Choosing the Right Powder for Your Situation
Your choice should match the specific problem you’re trying to solve:
- You eat enough food but need more protein: A whey concentrate or casein powder. Affordable, effective, and easy to mix into meals you’re already eating.
- You can’t eat enough calories no matter what: A mass gainer with 500 or more calories per serving, or a whey powder blended into homemade high-calorie shakes with whole milk, oats, and nut butter.
- You’re dairy-free: Pea protein or soy protein, ideally with a slightly larger serving to match whey’s leucine content. Look for blends that combine pea and rice protein for a more complete amino acid profile.
- You want overnight recovery: Casein protein before bed, which delivers amino acids over about seven hours while you sleep.

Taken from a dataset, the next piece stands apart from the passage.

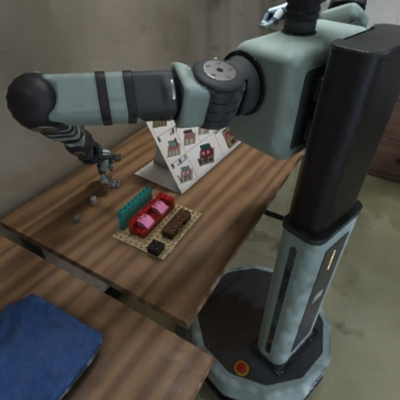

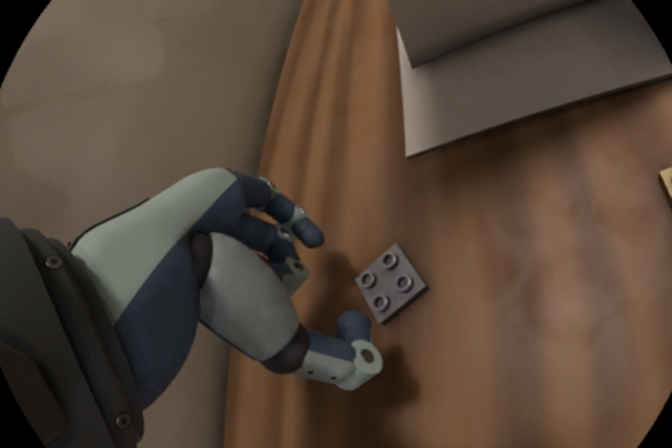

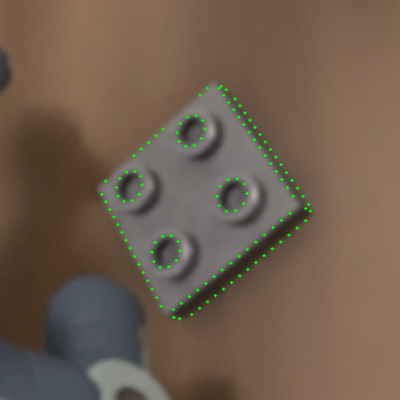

Whatever you choose, the protein powder itself is less important than the caloric surplus it helps you maintain. Track your calories for a week to see where you stand, then use your powder to fill the gap between what you eat and what you need. Gaining about half a pound per week is a realistic pace that favors muscle over fat, and a well-chosen protein supplement makes hitting that target considerably easier.